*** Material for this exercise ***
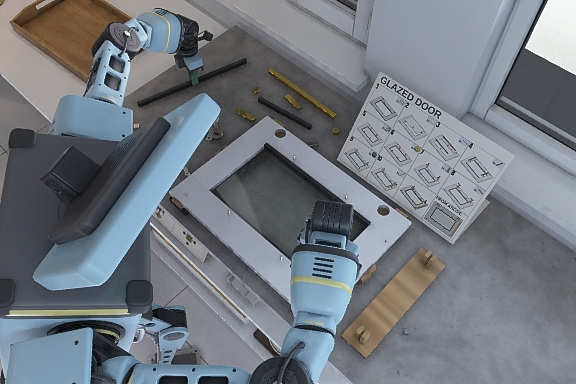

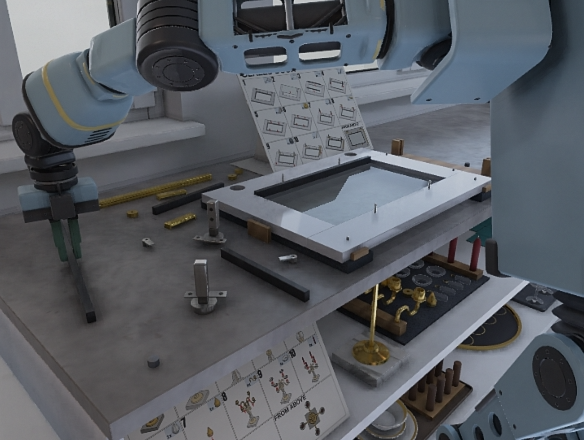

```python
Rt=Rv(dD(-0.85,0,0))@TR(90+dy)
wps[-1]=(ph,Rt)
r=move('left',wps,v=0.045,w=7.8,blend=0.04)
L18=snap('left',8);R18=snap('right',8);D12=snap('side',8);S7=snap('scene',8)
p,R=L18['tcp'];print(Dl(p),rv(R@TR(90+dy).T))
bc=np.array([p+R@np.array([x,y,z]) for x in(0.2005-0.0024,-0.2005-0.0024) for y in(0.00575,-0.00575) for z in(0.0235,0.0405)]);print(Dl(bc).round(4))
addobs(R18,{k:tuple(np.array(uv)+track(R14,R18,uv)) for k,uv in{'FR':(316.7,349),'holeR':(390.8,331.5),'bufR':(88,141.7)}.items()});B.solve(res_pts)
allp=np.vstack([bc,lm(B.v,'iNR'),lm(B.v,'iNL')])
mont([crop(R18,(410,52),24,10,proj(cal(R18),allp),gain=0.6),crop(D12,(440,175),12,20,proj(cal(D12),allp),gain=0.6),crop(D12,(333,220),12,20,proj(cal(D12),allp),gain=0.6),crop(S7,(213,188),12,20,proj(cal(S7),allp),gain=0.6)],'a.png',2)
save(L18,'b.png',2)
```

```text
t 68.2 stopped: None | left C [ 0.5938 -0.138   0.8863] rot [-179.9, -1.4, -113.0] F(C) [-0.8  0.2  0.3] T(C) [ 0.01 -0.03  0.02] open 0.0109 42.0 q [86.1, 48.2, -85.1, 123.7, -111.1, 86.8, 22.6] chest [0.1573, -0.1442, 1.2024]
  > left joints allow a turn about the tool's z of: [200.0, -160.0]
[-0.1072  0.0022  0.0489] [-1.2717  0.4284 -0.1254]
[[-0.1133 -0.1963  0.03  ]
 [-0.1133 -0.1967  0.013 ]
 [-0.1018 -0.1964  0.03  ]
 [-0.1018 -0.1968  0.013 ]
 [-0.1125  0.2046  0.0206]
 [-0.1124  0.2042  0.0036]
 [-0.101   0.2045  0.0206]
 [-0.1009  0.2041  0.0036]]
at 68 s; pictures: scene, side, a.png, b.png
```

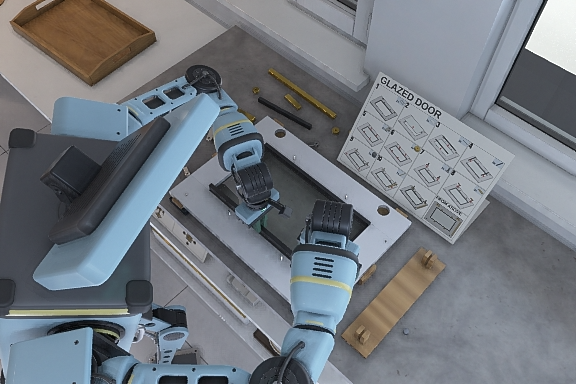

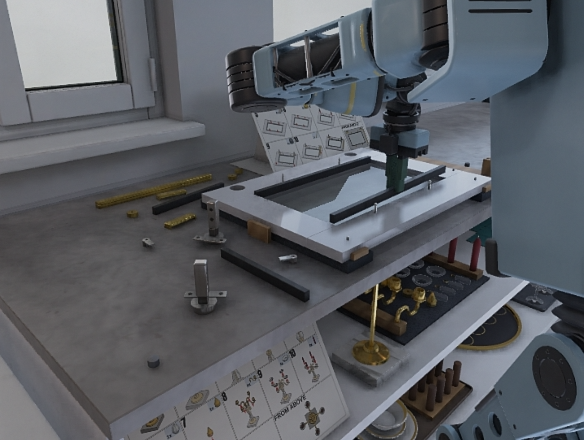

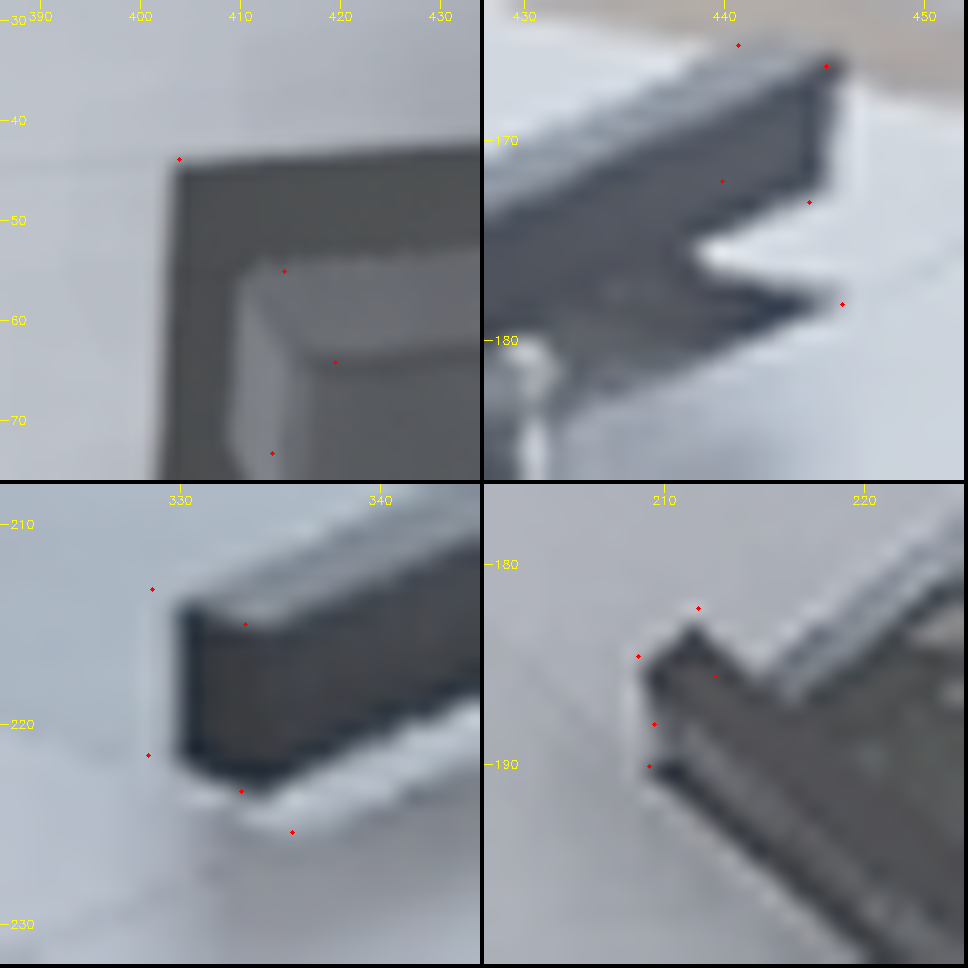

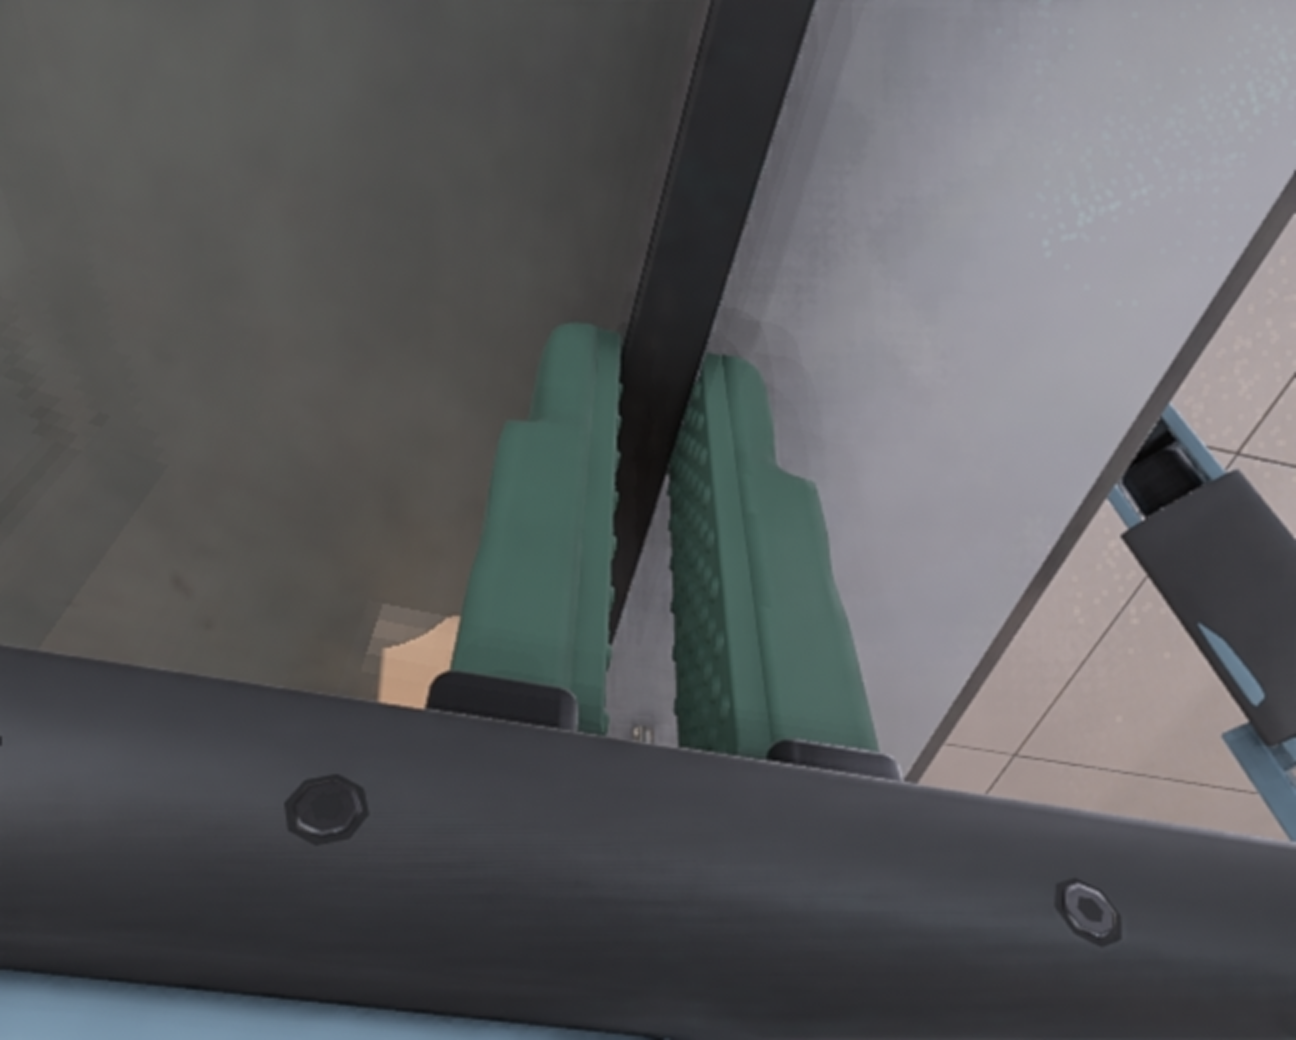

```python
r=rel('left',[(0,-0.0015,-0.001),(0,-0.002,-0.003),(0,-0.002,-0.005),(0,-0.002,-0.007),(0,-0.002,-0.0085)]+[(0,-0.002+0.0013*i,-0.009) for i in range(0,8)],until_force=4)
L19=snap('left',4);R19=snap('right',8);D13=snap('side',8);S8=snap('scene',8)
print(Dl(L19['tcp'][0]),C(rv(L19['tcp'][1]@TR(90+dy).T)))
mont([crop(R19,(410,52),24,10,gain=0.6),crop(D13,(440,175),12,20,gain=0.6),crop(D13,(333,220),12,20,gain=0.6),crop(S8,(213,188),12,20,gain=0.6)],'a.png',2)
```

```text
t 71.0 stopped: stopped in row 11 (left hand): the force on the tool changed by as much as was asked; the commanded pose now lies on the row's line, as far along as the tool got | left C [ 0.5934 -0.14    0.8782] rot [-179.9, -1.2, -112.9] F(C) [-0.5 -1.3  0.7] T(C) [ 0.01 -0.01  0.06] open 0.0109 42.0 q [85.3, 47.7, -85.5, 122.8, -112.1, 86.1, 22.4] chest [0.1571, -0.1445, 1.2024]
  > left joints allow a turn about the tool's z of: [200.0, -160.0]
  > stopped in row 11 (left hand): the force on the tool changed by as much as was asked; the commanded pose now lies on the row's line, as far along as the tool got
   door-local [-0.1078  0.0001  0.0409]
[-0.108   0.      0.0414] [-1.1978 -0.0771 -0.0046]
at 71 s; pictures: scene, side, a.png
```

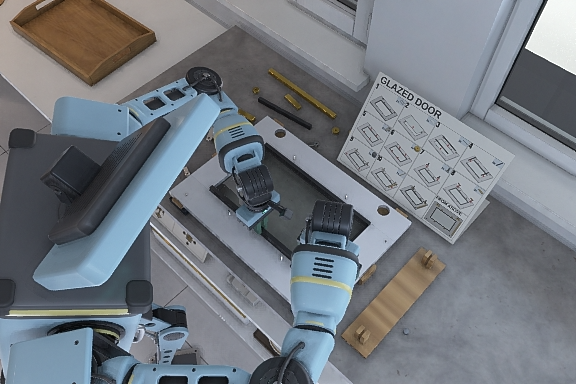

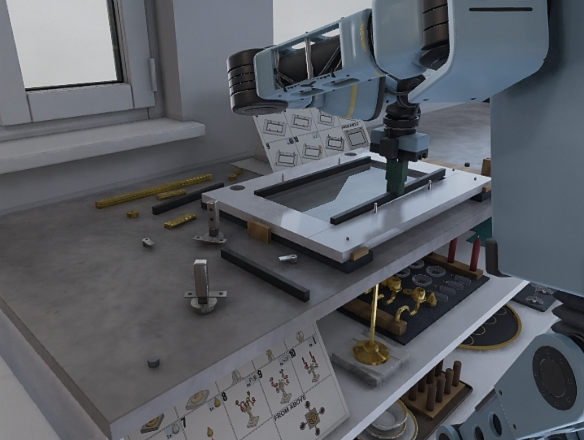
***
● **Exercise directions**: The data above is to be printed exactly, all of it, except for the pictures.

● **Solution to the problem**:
```python
Rt=Rv(dD(-0.85,0,0))@TR(90+dy)
wps[-1]=(ph,Rt)
r=move('left',wps,v=0.045,w=7.8,blend=0.04)
L18=snap('left',8);R18=snap('right',8);D12=snap('side',8);S7=snap('scene',8)
p,R=L18['tcp'];print(Dl(p),rv(R@TR(90+dy).T))
bc=np.array([p+R@np.array([x,y,z]) for x in(0.2005-0.0024,-0.2005-0.0024) for y in(0.00575,-0.00575) for z in(0.0235,0.0405)]);print(Dl(bc).round(4))
addobs(R18,{k:tuple(np.array(uv)+track(R14,R18,uv)) for k,uv in{'FR':(316.7,349),'holeR':(390.8,331.5),'bufR':(88,141.7)}.items()});B.solve(res_pts)
allp=np.vstack([bc,lm(B.v,'iNR'),lm(B.v,'iNL')])
mont([crop(R18,(410,52),24,10,proj(cal(R18),allp),gain=0.6),crop(D12,(440,175),12,20,proj(cal(D12),allp),gain=0.6),crop(D12,(333,220),12,20,proj(cal(D12),allp),gain=0.6),crop(S7,(213,188),12,20,proj(cal(S7),allp),gain=0.6)],'a.png',2)
save(L18,'b.png',2)
```

```text
t 68.2 stopped: None | left C [ 0.5938 -0.138   0.8863] rot [-179.9, -1.4, -113.0] F(C) [-0.8  0.2  0.3] T(C) [ 0.01 -0.03  0.02] open 0.0109 42.0 q [86.1, 48.2, -85.1, 123.7, -111.1, 86.8, 22.6] chest [0.1573, -0.1442, 1.2024]
  > left joints allow a turn about the tool's z of: [200.0, -160.0]
[-0.1072  0.0022  0.0489] [-1.2717  0.4284 -0.1254]
[[-0.1133 -0.1963  0.03  ]
 [-0.1133 -0.1967  0.013 ]
 [-0.1018 -0.1964  0.03  ]
 [-0.1018 -0.1968  0.013 ]
 [-0.1125  0.2046  0.0206]
 [-0.1124  0.2042  0.0036]
 [-0.101   0.2045  0.0206]
 [-0.1009  0.2041  0.0036]]
at 68 s; pictures: scene, side, a.png, b.png
```





```python
r=rel('left',[(0,-0.0015,-0.001),(0,-0.002,-0.003),(0,-0.002,-0.005),(0,-0.002,-0.007),(0,-0.002,-0.0085)]+[(0,-0.002+0.0013*i,-0.009) for i in range(0,8)],until_force=4)
L19=snap('left',4);R19=snap('right',8);D13=snap('side',8);S8=snap('scene',8)
print(Dl(L19['tcp'][0]),C(rv(L19['tcp'][1]@TR(90+dy).T)))
mont([crop(R19,(410,52),24,10,gain=0.6),crop(D13,(440,175),12,20,gain=0.6),crop(D13,(333,220),12,20,gain=0.6),crop(S8,(213,188),12,20,gain=0.6)],'a.png',2)
```

```text
t 71.0 stopped: stopped in row 11 (left hand): the force on the tool changed by as much as was asked; the commanded pose now lies on the row's line, as far along as the tool got | left C [ 0.5934 -0.14    0.8782] rot [-179.9, -1.2, -112.9] F(C) [-0.5 -1.3  0.7] T(C) [ 0.01 -0.01  0.06] open 0.0109 42.0 q [85.3, 47.7, -85.5, 122.8, -112.1, 86.1, 22.4] chest [0.1571, -0.1445, 1.2024]
  > left joints allow a turn about the tool's z of: [200.0, -160.0]
  > stopped in row 11 (left hand): the force on the tool changed by as much as was asked; the commanded pose now lies on the row's line, as far along as the tool got
   door-local [-0.1078  0.0001  0.0409]
[-0.108   0.      0.0414] [-1.1978 -0.0771 -0.0046]
at 71 s; pictures: scene, side, a.png
```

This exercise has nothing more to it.